It's official: Despite all the premillennial hoopla, time, like an ever-rolling stream, is still rolling along. The world did not end last week after all; global communications did not break down; and nobody needed those carefully stored bottles of drinking water.A sense of postmillennial ennui in fact began just as soon as the first fireworks exploded somewhere in the western Pacific last Saturday morning. Forty minutes after a raucous, star-spangled midnight in New York, Times Square was rapidly emptying out. Here in Tokyo, people got up again after a late night of celebrating to discover that the world looked much as it had on Friday, if in slightly greater need of a garbage pickup. One week later, Y2K, once the hottest media issue around, is as cold as ashes. Everyone is back at work, no doubt wondering what all the fuss was about.

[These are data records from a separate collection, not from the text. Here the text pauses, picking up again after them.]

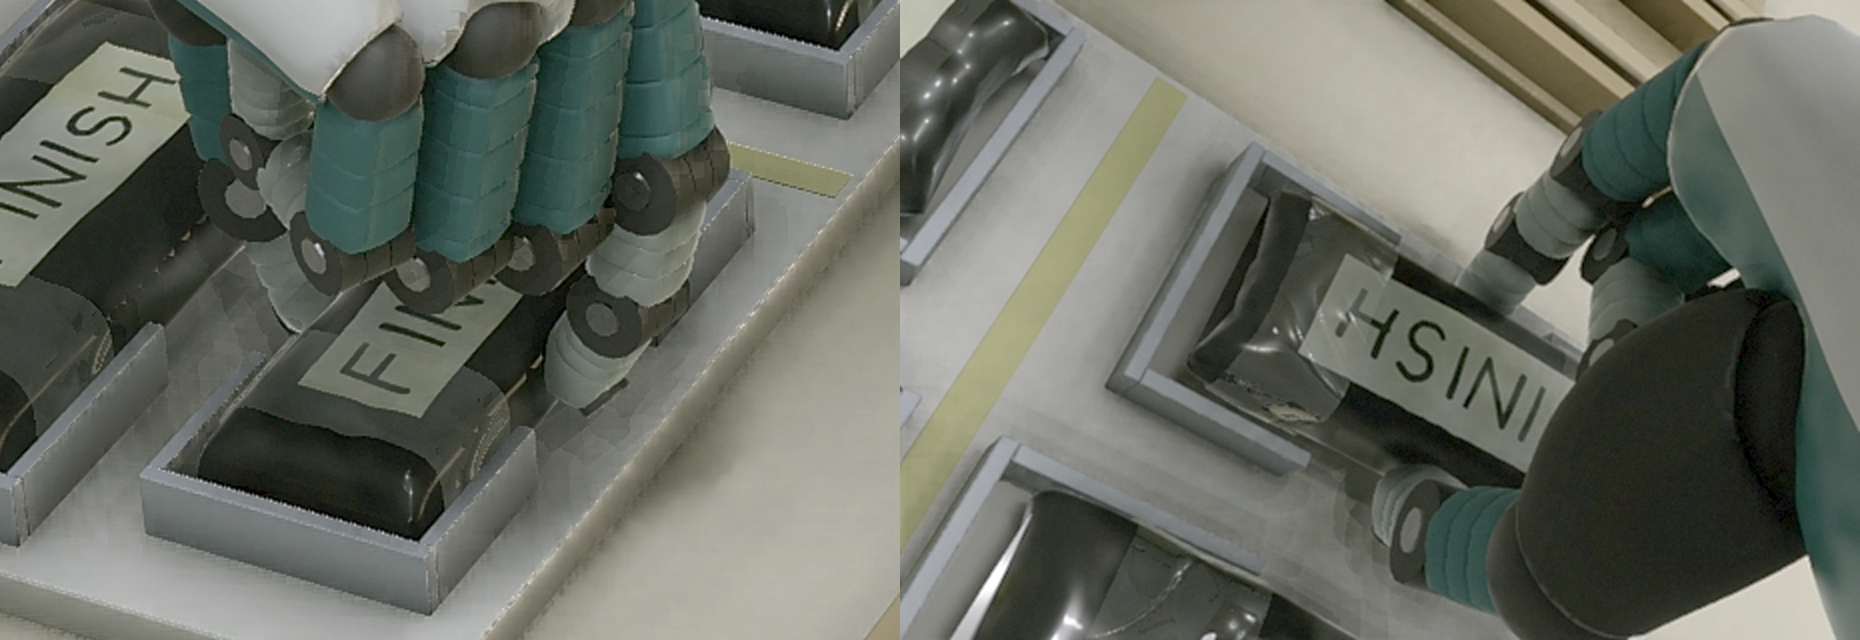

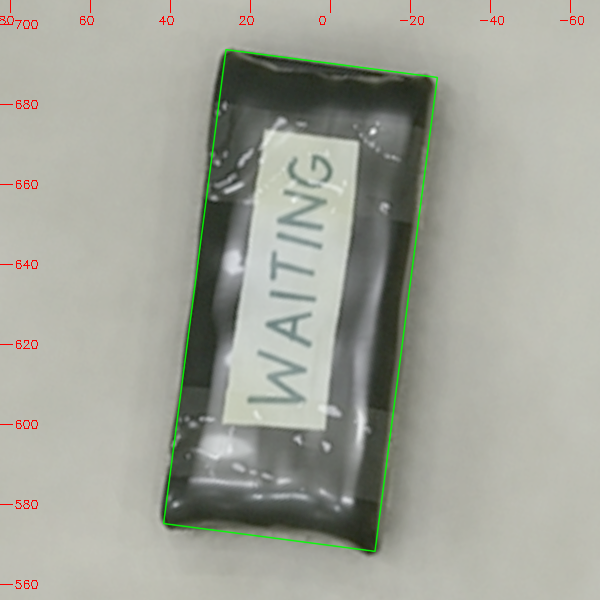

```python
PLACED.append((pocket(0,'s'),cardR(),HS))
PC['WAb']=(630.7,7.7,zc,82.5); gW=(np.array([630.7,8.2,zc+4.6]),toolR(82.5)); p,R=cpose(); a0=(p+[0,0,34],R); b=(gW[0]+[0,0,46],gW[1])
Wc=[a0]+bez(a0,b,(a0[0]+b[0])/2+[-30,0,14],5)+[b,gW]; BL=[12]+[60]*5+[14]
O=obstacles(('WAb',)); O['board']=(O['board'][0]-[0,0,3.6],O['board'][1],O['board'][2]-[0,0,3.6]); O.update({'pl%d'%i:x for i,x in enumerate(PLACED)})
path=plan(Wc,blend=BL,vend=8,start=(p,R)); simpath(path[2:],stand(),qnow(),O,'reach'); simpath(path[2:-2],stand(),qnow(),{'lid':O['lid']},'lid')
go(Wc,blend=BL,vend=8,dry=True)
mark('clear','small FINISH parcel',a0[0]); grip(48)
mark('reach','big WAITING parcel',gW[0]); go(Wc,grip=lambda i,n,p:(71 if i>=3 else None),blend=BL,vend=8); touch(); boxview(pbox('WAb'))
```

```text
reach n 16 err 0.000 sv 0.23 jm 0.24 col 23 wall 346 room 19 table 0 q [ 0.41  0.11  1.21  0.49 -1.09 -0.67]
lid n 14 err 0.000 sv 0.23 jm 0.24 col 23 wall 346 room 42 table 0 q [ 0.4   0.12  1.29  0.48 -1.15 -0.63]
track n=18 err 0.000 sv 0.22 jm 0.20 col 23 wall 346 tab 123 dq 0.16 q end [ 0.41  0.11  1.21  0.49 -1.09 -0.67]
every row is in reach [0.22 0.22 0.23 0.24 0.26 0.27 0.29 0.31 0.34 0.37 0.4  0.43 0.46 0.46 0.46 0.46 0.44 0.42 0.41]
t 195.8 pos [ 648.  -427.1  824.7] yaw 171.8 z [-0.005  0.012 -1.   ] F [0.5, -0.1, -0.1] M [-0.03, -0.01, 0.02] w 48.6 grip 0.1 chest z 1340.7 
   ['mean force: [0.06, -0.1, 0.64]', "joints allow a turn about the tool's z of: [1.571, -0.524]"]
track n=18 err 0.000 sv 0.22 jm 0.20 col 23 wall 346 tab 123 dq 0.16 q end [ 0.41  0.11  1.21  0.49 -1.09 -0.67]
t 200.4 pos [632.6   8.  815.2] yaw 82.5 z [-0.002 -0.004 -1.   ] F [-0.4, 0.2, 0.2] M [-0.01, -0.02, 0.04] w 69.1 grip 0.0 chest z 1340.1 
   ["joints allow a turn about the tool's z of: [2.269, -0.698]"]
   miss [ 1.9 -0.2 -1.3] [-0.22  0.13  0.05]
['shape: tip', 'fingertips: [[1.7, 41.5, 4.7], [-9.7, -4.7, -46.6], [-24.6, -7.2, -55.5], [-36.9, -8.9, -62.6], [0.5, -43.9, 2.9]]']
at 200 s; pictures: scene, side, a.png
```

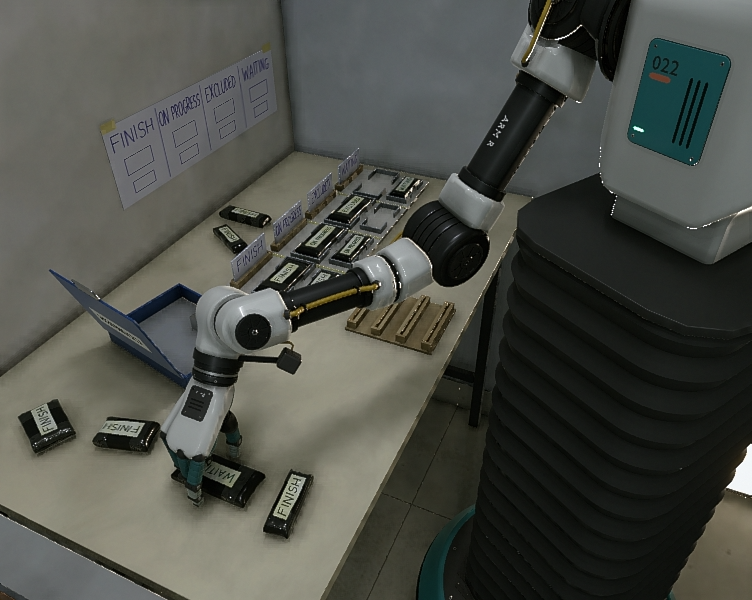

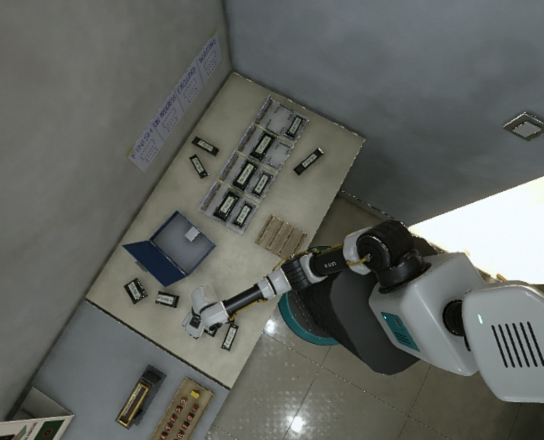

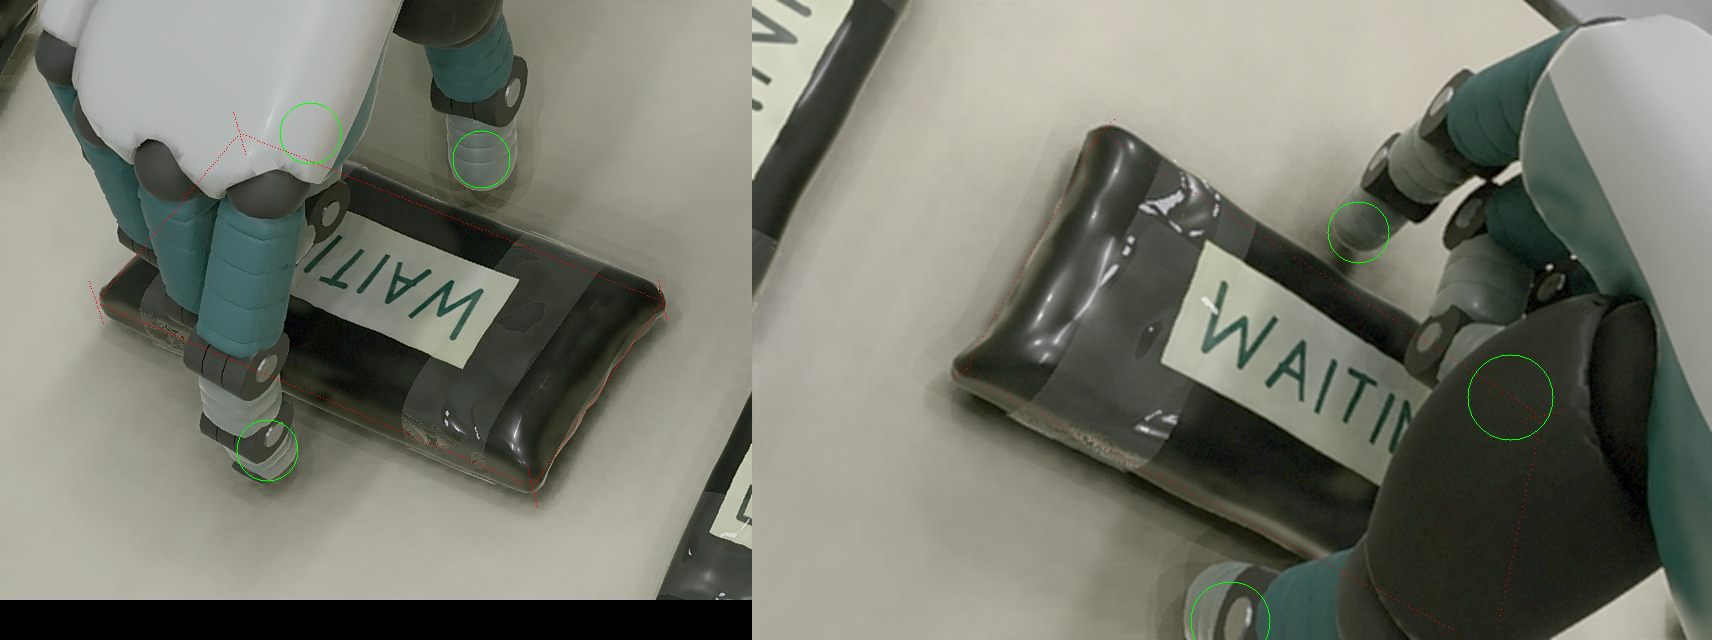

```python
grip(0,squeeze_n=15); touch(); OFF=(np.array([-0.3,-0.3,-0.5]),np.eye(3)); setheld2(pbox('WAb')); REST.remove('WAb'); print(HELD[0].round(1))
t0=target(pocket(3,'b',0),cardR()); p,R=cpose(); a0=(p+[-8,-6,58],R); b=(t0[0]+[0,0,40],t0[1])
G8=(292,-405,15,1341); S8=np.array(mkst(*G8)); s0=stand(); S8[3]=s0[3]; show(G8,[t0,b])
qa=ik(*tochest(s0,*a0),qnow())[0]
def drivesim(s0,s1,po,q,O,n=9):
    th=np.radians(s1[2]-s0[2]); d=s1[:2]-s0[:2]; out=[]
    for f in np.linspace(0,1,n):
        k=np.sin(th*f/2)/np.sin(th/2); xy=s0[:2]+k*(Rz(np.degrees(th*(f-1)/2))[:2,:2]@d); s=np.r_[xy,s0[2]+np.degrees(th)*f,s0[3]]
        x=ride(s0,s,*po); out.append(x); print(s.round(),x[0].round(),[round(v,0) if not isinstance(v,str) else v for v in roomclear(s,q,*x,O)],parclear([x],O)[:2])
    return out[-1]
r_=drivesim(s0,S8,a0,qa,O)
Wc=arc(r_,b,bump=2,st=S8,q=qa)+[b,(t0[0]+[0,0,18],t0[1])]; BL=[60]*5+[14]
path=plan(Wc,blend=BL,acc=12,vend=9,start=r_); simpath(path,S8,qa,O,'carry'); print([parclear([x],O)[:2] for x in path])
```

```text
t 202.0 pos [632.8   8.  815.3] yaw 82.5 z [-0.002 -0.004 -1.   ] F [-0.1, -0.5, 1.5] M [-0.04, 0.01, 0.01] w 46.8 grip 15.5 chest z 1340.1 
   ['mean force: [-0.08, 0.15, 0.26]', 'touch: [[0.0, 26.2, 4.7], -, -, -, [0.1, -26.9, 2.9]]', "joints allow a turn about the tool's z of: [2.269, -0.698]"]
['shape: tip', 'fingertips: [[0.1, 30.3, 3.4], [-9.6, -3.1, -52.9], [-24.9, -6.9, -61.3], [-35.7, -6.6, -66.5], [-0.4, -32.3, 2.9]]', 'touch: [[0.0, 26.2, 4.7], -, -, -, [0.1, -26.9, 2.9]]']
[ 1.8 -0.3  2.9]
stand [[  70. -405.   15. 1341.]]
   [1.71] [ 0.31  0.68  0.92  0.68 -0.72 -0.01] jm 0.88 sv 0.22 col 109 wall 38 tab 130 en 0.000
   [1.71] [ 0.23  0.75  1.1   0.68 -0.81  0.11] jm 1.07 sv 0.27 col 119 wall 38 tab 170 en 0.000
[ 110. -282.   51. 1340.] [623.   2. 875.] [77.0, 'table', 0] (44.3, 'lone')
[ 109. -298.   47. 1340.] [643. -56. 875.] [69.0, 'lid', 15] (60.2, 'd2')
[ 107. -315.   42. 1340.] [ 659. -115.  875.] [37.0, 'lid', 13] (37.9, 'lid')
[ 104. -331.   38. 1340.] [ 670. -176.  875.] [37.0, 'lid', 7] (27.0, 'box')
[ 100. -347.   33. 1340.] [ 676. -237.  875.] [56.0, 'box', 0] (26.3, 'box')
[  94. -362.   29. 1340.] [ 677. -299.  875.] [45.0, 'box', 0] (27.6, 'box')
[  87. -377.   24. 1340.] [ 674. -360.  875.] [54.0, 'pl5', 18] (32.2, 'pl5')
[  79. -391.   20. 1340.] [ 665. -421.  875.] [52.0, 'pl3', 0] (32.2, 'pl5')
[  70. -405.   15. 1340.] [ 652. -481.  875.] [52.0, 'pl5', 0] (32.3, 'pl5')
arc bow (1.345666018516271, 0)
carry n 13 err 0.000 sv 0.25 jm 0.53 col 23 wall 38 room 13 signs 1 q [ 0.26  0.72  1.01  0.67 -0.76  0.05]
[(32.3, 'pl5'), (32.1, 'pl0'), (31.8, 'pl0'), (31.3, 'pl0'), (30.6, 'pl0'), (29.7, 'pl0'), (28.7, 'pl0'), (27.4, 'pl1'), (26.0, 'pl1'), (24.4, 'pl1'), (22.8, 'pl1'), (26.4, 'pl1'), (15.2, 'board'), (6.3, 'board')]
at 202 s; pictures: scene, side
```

Time, of course, is like that, always ready to douse our petty moments of excitement with the cold water of the morning after. Nothing stops its relentless flow, from the death of kings to the demise of empires, from the end of a world war to the end of "Peanuts." It is with good reason that we reassure someone overwhelmed with grief or loss, "It's not the end of the world" -- although that is exactly how it seems at the time. And the classic fairy-tale sign-off -- "they lived happily ever after" -- is as much a nod to the simple assurance of continuity as to the much chancier promise of happiness. As Humphrey Bogart and Ingrid Bergman reminded us, if there is one thing as certain in this world as death and taxes, it is that time goes by.

There are various ways to take this granite fact. Poets, mystics and philosophers -- humanity's most highly sensitized and articulate spokespeople -- are generally convinced that time's meaningless flow can be transcended and infused with meaning by lightning-flashes of illumination. "Spots of time," the poet William Wordsworth called them: moments that could change a life, or at least, when remembered in tranquillity, define it.